Disappointingly, I didn't even get a phone call or reply when I requested a meeting with you, the Minister for Indigenous Australians, and the Attorney-General about this bill. You shut the door. You didn't even want to talk about it—too ashamed to front up. Apparently, Minister McCarthy, you were too busy. What in your calendar, Minister, was more important than the rights of your people? The letter even had the signatures of the majority of crossbench senators and members of parliament, meaning you have the support to pass this bill today in both houses.
How's that, mob out there? This place and the place next door have an opportunity to take seriously the rights of our people in this country, and we have a gammon Labor government who will do nothing, except to turn up to the Sorry Day morning tea and make a few gammon speeches about how much they care about us. You've got to see through this. Look how many people are locked up. Look how many babies are taken away. Look how much destruction there is of our water and our land. They are so gammon.
The support for this change is unanimous and has been called for by experts, academics and civil society more broadly, including by the Australian Human Rights Commission in their 2021 report F ree and equal : a reform agenda for federal discrimination laws (2021); the United Nations Special Rapporteur on the Rights of Indigenous Peoples, who recommended this amendment in a report after her visit to this country in 2017; the I nquiry into the U nited Nations De claration on the_ Rights of Indigenous _P eoples in Australia report 2023, recommendation 6; the Human Rights Joint Committee Inquiry into Australia's Human Rights Framework report 2024, recommendation 13; and Aboriginal and Torres Strait Islander Social Justice Commissioner, Katie Kiss, is calling for this amendment in her current listening tour. You appoint these commissioners. You say that they're going to do all these deadly things. You just appointed a children's commissioner. What's the point if you don't take on board what they are saying?
It is a simple yet critical amendment that ensures that no matter who is next in government—and we know you're doing really badly out there—we have to consider the human rights of First Peoples every time they put forward a piece of legislation. So they can't send the army into communities to destroy peace and harmony, because we would have an instrument that calls out the human rights and the Indigenous rights prior to that happening. Today I anticipate we will hear nothing but excuses from Labor. They will tell us to wait and to compromise, and to negotiate within the boundaries they set on their white line that they're not allowed to cross.
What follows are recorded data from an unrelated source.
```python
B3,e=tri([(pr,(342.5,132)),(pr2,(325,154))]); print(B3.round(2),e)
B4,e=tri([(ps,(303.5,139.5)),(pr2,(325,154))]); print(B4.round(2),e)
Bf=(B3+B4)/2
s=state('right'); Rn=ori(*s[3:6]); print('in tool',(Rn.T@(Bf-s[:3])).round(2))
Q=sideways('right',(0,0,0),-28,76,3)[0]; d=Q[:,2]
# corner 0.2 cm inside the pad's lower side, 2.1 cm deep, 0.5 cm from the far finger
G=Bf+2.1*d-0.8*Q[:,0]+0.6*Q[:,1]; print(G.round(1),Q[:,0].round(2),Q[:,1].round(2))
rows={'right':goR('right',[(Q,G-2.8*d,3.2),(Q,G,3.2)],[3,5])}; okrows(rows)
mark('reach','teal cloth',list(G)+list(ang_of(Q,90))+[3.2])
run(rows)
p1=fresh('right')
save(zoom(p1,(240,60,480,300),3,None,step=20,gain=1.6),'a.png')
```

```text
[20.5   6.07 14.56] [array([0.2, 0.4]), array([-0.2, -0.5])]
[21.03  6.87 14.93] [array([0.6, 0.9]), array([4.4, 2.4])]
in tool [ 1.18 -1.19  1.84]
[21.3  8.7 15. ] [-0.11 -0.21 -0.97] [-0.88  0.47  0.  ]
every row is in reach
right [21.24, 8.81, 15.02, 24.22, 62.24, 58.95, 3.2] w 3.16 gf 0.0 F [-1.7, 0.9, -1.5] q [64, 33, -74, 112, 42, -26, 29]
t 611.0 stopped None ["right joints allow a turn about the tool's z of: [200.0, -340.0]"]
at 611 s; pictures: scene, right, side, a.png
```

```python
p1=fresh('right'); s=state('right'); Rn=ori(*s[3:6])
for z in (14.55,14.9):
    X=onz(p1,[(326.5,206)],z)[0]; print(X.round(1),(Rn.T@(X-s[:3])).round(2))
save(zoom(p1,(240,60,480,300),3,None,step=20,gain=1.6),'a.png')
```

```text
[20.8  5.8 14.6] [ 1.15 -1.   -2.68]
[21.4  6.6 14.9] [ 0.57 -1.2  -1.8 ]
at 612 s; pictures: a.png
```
They will tell us that there are too many unintended consequences. The human rights committee is not powerful. There is a majority of Labor and Liberal people around the table to ensure that the human rights committee doesn't have any power.
Our people have waited for over two centuries for rights in this country. We have negotiated with the colonial boots on our necks every time. This is not governance; this is domination by delaying. Labor has real power, a crossbench that today is ready and would support human rights and First Peoples' rights in this country. So, Labor, are you genuine? You wear your Aboriginal earrings and your deadly little dot-painted scarves and you pretend to care, but, in fact, you really don't, because you've got to uphold the colonial system, and the colonial system is not about giving us rights; it's about taking away our rights and stripping us of our rights. It's about stripping us of our land, resources, water, babies, families—the list goes on.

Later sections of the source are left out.